Market reaction: RUNE reportedly fell after the news
Gadgets360 reported that RUNE, THORChain's native token, dropped following the news. Price reactions are common during security incidents due to uncertainty around:
- The size and reversibility of potential losses
- Whether additional vulnerabilities exist
- How long trading or key protocol functions may remain paused
- Potential impacts on liquidity providers and integrators
This article does not make any recommendation to buy or sell RUNE or any cryptocurrency. Market moves around security events can be volatile and are not, by themselves, proof of the final technical outcome.
Context: DeFi security concerns and the broader trend in exploit losses
Cointelegraph connected the THORChain incident to broader DeFi security concerns and noted it cited DefiLlama data on April exploit losses. While the THORChain situation is specific to its own architecture and incident timeline, it arrives amid continued attention on security hardening across DeFi - especially for protocols that touch multiple chains and depend on complex operational workflows.
As the ecosystem grows, security researchers and analytics firms increasingly play a public role by flagging suspicious flows in near real time. That visibility can help contain damage, but it can also create information gaps where early alerts are widely shared before root cause is fully established.

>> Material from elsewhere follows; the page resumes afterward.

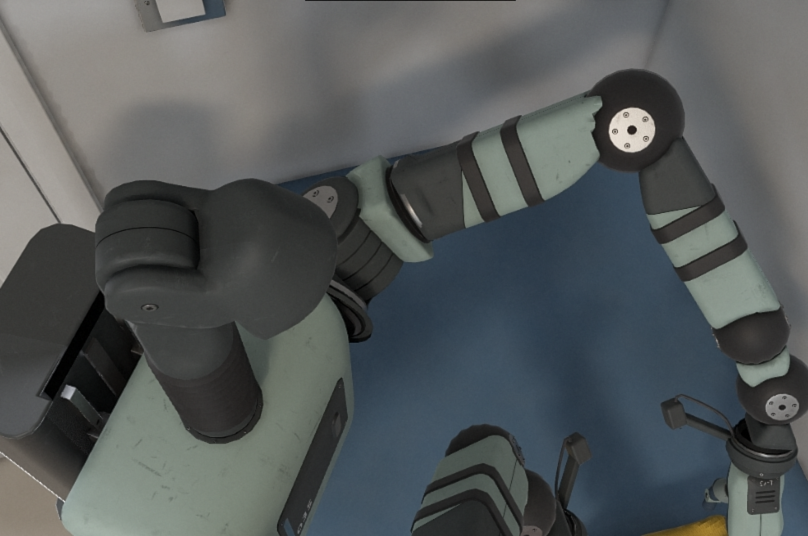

What to watch next: confirmations, post-mortems, and resumption conditions
In the coming days, the most important updates will be those that clarify what is confirmed versus still suspected. Specifically, readers should watch for:
- Official incident updates explaining what triggered the pause and what conditions must be met to resume normal operations
- A detailed post-mortem describing the exploit path (if confirmed), the affected components, and mitigation steps
- Final loss accounting distinguishing between suspicious transfers, recoveries, frozen funds, and unrecovered losses
- Security remediation such as patches, configuration changes, audits, or new monitoring/alerting
Until those details are published, the event should be understood as a protocol response to a suspected multi-chain exploit flagged by prominent security researchers, with early estimates putting losses above $10 million.
Conclusion
THORChain's decision to pause trading after ZachXBT and PeckShield flagged suspicious multi-chain activity underscores how quickly cross-chain incidents can escalate - and how containment actions can become necessary even before a root cause is fully confirmed. Multiple reports pegged suspected losses at more than $10 million and described activity affecting Bitcoin, Ethereum, BNB Smart Chain, and Base, while at least one report referenced a possible link to a Bifrost Attestation Gossip bug.

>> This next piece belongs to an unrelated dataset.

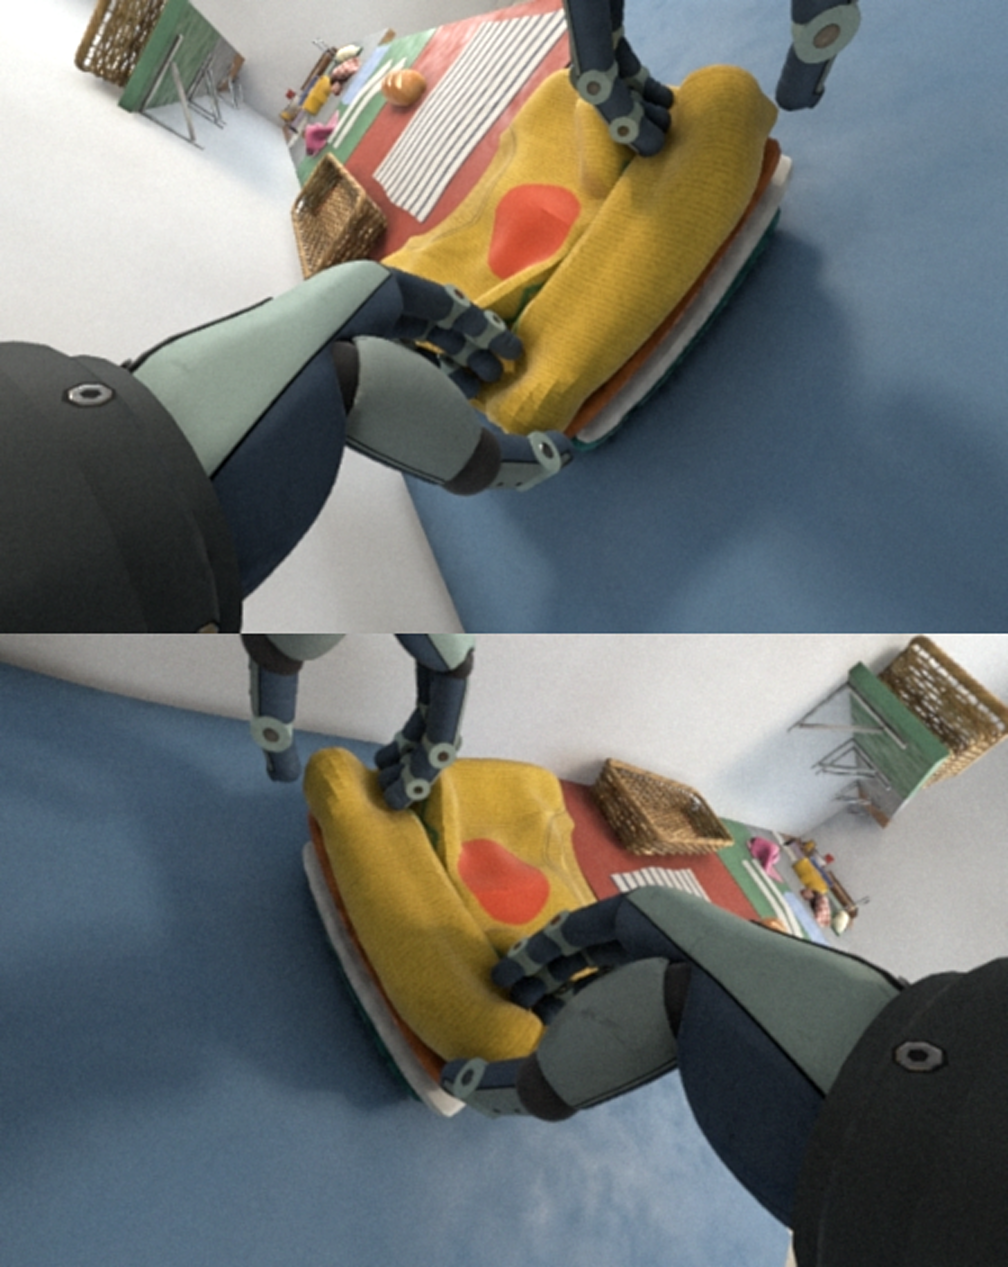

For now, the key facts are the pause itself and the existence of credible third-party alerts; the outstanding questions are the precise exploit mechanics (if confirmed), the definitive loss total, and the timeline for full restoration of normal protocol operations.
This article is for informational purposes only and does not constitute financial, investment, legal, or tax advice. Cryptocurrency markets are highly volatile. Always do your own research before making any financial decision.